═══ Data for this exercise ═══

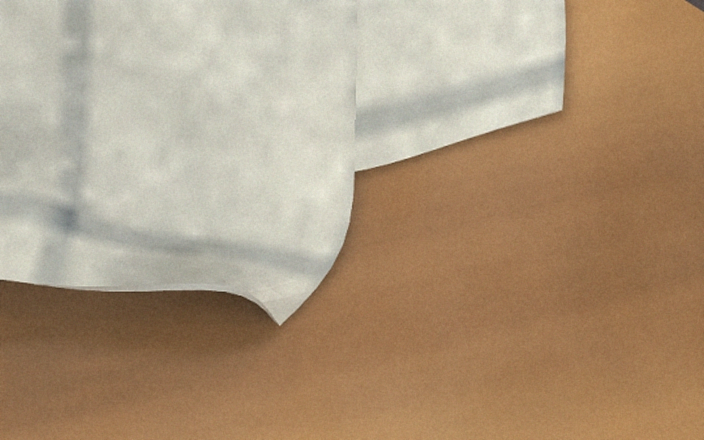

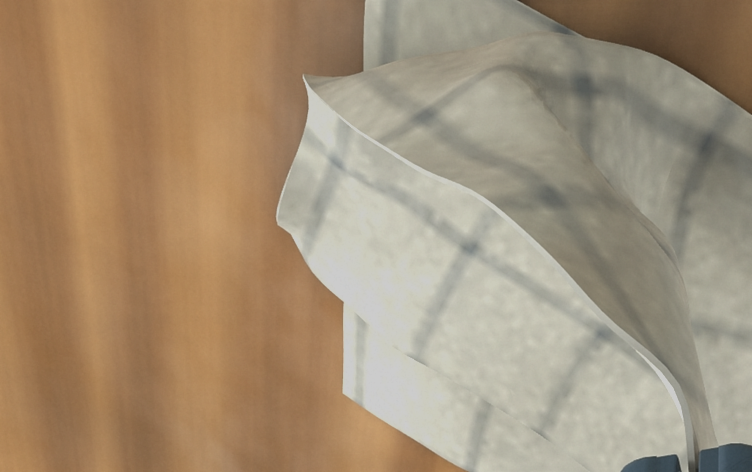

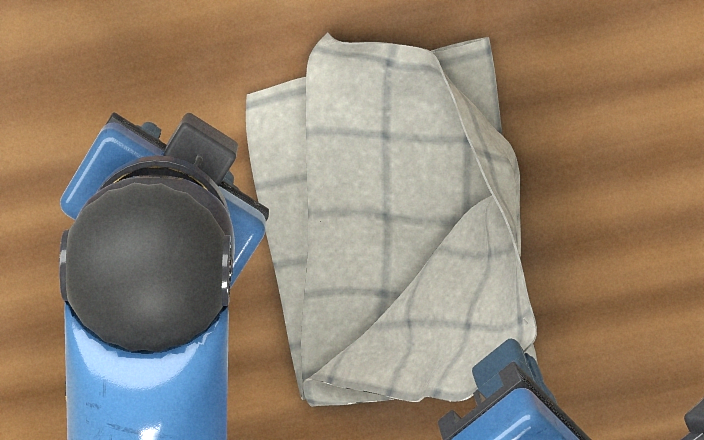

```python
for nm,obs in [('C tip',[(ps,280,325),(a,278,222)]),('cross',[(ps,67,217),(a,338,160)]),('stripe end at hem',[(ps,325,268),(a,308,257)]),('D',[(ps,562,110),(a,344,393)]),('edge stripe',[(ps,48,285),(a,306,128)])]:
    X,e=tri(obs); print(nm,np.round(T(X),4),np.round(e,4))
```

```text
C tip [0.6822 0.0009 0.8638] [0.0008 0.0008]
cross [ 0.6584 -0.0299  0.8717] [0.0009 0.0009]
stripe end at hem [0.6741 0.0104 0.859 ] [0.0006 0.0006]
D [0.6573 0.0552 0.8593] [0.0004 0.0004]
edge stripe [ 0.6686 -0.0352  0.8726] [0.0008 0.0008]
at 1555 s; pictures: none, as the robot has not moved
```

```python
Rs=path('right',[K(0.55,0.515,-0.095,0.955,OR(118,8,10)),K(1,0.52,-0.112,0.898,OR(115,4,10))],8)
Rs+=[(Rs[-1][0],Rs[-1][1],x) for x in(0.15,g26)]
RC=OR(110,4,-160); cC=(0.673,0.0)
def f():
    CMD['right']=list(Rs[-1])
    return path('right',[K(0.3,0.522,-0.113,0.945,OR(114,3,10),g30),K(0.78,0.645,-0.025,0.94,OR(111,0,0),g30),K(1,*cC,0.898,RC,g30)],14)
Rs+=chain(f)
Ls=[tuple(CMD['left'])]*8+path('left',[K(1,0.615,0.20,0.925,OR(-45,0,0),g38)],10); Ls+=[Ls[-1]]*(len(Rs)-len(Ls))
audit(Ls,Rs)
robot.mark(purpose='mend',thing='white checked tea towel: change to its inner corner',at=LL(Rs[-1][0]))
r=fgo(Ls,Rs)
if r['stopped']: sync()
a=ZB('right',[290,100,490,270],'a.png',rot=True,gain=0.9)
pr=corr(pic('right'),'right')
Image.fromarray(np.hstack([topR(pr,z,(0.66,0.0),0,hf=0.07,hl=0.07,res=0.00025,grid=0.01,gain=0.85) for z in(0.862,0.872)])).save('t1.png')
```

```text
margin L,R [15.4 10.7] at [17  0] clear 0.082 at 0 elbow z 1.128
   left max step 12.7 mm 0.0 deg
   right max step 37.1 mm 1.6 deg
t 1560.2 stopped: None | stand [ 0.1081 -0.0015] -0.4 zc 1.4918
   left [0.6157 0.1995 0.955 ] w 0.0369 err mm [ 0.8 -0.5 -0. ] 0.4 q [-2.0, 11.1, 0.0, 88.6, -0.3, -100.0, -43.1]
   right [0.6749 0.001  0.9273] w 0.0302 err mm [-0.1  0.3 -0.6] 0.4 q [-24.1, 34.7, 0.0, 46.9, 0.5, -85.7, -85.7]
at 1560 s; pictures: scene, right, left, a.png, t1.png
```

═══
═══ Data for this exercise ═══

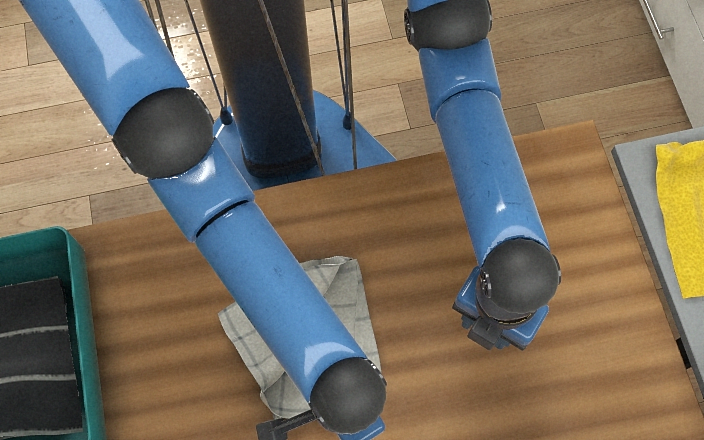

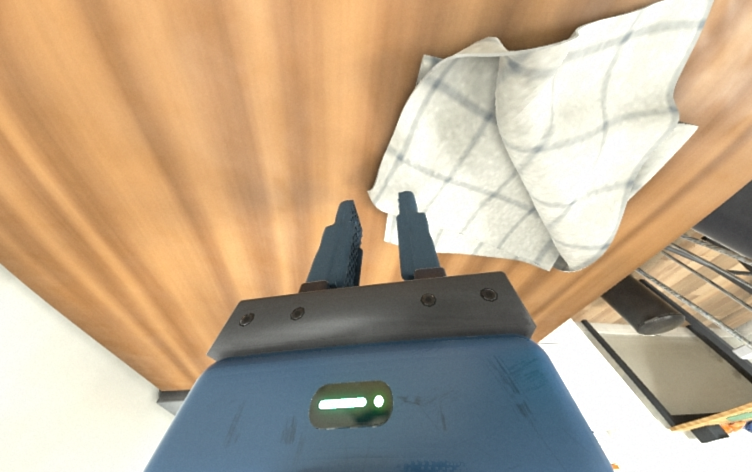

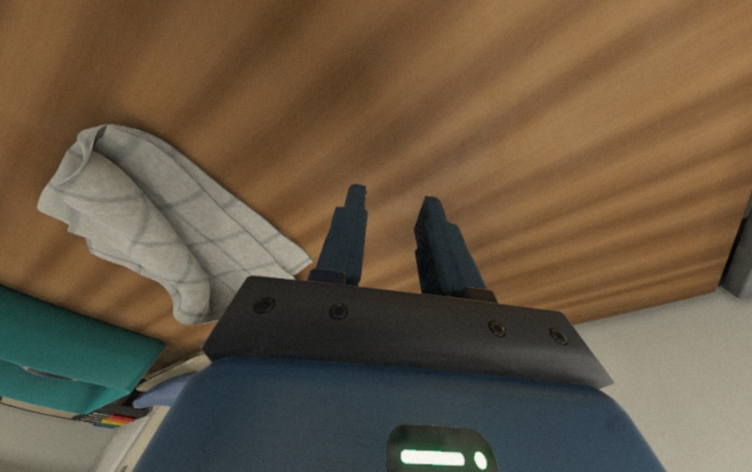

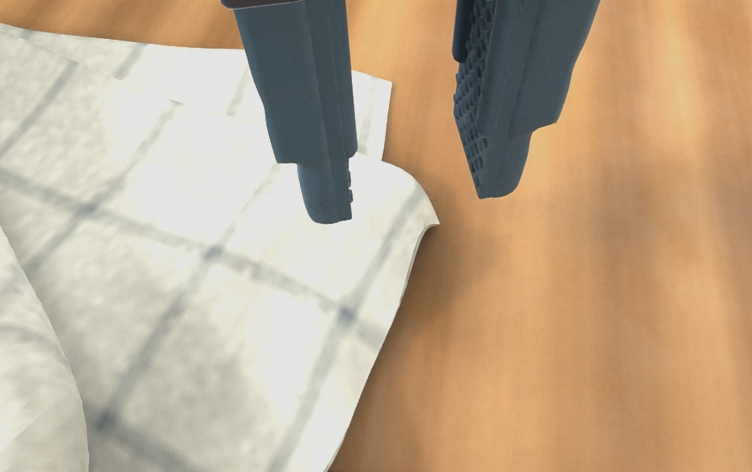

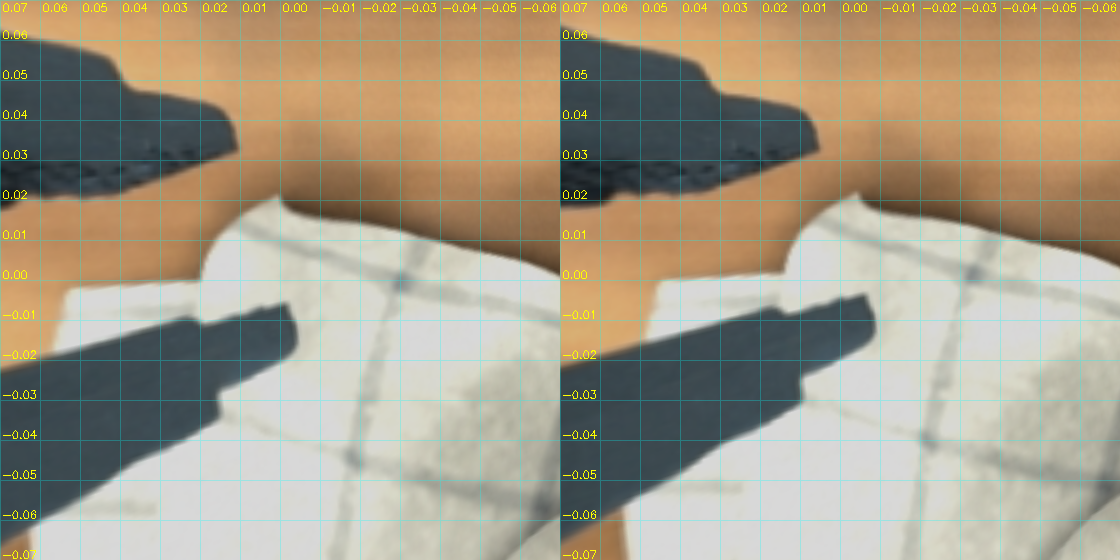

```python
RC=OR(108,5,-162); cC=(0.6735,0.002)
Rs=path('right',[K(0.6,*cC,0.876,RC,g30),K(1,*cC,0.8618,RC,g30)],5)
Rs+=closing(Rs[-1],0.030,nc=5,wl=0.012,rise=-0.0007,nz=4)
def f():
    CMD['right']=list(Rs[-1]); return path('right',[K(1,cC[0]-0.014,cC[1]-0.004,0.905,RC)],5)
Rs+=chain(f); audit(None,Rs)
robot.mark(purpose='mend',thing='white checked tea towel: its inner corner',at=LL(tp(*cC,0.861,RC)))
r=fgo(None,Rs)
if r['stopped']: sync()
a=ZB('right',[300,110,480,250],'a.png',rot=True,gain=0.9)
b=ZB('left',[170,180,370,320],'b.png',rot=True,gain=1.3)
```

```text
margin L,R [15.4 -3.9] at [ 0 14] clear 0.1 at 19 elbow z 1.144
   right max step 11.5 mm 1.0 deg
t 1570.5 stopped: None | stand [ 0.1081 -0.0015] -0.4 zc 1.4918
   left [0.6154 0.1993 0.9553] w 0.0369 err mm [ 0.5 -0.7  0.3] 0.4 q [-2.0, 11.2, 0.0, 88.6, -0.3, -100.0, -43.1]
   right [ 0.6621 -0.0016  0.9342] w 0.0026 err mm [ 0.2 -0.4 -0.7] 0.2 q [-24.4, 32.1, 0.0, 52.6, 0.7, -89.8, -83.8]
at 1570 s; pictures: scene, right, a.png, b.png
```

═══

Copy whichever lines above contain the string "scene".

at 1560 s; pictures: scene, right, left, a.png, t1.png
at 1570 s; pictures: scene, right, a.png, b.png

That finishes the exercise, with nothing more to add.